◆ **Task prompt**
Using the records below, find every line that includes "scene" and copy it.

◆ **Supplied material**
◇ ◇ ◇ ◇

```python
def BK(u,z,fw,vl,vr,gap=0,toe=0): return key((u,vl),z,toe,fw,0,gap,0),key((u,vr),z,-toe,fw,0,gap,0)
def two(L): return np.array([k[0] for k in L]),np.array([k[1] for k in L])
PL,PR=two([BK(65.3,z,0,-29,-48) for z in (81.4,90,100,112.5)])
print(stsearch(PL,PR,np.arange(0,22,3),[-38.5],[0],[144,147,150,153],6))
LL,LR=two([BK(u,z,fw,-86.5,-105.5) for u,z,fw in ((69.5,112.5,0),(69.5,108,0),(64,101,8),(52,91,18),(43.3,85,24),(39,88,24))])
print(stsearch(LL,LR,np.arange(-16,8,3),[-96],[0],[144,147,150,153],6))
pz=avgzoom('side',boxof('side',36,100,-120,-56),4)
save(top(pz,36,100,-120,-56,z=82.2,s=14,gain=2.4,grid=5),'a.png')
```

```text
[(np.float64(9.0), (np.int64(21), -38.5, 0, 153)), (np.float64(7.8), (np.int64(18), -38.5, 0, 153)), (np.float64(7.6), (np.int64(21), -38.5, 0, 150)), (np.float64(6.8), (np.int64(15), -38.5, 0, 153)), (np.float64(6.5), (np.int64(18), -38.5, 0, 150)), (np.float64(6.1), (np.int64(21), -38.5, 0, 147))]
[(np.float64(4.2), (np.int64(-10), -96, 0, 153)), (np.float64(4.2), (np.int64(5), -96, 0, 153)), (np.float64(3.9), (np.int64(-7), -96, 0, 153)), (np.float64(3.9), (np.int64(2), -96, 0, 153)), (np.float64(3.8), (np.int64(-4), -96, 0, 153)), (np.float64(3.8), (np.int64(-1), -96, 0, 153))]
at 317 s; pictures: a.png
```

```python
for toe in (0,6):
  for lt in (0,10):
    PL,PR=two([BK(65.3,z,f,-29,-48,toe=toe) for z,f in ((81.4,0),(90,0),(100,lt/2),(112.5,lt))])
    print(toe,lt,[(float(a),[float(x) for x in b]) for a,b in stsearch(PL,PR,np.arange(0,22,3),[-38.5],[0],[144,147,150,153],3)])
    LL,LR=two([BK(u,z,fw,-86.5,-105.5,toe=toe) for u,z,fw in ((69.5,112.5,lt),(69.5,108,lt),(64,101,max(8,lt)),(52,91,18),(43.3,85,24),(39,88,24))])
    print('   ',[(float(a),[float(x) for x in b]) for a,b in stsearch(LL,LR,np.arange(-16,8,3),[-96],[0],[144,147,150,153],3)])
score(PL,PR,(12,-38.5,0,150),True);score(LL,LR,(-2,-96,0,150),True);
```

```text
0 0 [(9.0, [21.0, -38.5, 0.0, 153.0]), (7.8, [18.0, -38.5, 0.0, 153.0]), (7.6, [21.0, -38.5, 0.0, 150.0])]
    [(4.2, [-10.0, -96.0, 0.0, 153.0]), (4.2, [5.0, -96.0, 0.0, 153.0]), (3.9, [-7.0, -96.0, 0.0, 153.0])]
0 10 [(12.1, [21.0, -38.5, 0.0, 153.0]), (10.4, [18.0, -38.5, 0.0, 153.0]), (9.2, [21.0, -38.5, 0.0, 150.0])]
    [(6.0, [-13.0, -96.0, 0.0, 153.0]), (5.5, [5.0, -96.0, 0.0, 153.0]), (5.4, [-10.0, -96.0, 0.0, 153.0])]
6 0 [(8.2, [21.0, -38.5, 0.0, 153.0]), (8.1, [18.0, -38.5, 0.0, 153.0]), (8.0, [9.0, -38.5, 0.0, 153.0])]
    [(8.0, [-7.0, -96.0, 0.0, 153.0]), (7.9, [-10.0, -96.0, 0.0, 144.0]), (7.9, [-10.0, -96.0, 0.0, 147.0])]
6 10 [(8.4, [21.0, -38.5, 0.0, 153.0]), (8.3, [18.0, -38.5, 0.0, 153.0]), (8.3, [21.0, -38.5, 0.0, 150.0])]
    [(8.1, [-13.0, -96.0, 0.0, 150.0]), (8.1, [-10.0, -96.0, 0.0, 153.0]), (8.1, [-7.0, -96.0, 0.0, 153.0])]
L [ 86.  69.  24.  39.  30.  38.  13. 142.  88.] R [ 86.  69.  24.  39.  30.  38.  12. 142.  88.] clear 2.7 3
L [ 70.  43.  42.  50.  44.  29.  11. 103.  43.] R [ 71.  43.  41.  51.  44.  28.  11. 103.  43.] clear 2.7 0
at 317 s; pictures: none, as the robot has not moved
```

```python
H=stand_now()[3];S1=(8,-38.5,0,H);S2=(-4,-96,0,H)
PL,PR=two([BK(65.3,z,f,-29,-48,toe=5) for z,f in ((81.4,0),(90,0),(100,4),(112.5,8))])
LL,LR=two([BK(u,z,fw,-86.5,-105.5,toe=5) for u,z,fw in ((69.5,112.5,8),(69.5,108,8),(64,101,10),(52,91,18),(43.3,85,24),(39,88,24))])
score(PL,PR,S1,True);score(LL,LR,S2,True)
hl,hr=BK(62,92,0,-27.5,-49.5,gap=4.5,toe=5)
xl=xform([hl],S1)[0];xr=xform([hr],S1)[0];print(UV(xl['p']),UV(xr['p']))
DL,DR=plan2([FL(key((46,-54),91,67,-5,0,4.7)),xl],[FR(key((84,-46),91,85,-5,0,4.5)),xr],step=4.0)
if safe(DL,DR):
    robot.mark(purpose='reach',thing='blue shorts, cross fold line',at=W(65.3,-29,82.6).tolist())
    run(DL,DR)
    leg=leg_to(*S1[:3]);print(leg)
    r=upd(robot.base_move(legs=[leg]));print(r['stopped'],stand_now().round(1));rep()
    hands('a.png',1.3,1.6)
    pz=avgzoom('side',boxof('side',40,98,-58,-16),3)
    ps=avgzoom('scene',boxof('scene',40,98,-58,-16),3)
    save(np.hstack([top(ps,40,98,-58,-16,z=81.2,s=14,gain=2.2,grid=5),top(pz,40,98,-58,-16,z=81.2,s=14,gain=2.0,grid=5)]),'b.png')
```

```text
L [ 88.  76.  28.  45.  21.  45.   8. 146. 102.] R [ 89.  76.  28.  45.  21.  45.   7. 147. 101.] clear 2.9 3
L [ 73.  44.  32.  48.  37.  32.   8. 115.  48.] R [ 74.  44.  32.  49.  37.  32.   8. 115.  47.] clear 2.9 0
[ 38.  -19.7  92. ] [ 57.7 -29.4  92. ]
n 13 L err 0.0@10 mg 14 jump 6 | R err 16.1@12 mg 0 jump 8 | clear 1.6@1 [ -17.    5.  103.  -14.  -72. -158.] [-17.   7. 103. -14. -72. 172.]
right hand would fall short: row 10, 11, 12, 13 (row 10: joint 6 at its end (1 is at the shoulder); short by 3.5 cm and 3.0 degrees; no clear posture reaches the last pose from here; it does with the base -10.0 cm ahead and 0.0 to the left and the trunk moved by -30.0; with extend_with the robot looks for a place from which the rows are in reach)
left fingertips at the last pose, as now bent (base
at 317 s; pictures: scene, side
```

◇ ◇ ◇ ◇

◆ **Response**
    ps=avgzoom('scene',boxof('scene',40,98,-58,-16),3)
at 317 s; pictures: scene, side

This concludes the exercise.